Doing this reduces the use of memory in large datasets.
Obvious 10. Count an hour to process the hour event
Monitor the spread of the pipeline by tracking the event volume and user's involvement patterns.
pipeline_metrics = pd.DataFrame(events).assign(hour=lambda x: pd.to_datetime(x['timestamp']).dt.hour).groupby('hour').agg({'event_id': 'count', 'user_id': 'nunique', 'event_type': lambda x: (x == 'purchase').mean()}).rename(columns={'event_id': 'total_events', 'user_id': 'unique_users', 'event_type': 'purchase_rate'}).round(3)

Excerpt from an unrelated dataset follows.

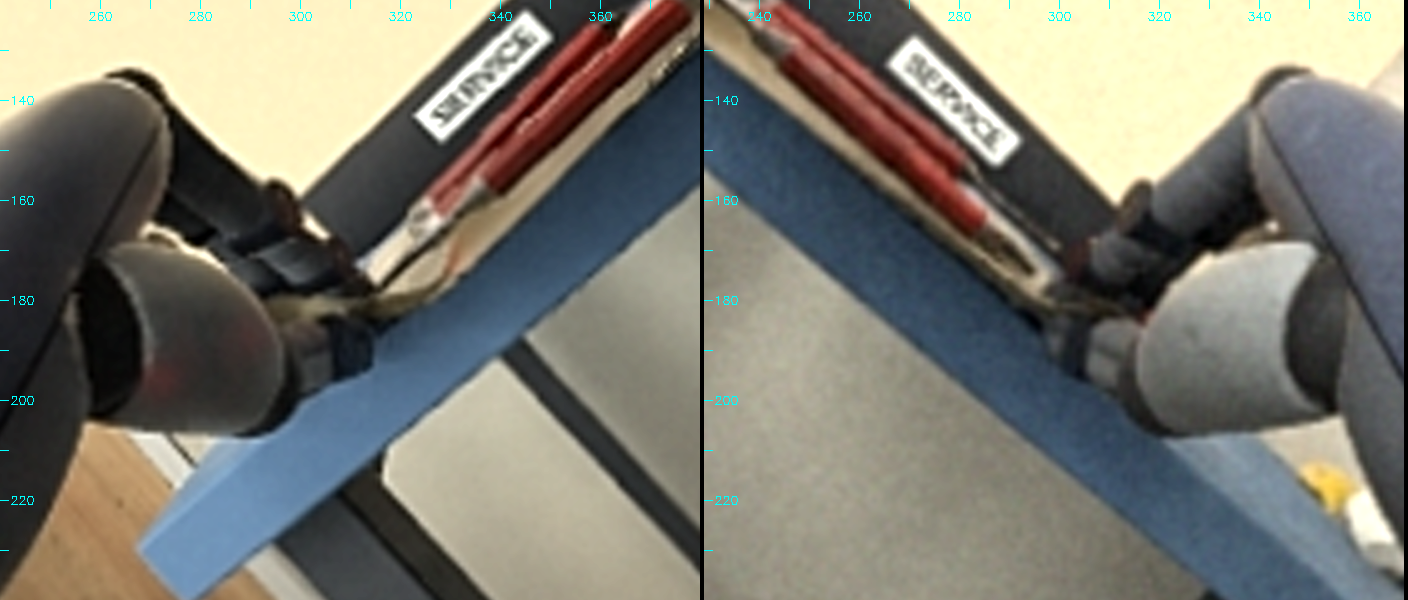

This issue an hour from Timestamp and groups of events for an hour, and calculated three key metrics: the total number of event count()different users using nunique()and bought a converting rate using a lambda counting part of the purchase incidents. This page rename() The method provides for the descriptive column names of the last issue.
Which is output:

This shows the metric metrics showing an event's volume, inclusion levels, and conversion standards throughout the day.
Obvious Rolling up
These single letters are useful in the activities of data engineering. They include Pandas activities, math analysis, and data change strategies to manage real world conditions.
Each pattern can be changed and extended based on certain requirements while maintaining the basic logic that effects the use of production.
Codes?
Count Priya c He is the writer and a technical writer from India. He likes to work in mathematical communication, data science and content creation. His areas of interest and professionals includes deliefs, data science and natural language. She enjoys reading, writing, codes, and coffee! Currently, he works by reading and sharing his knowledge and engineering society by disciples of teaching, how they guide, pieces of ideas, and more. Calculate and create views of the resources and instruction of codes.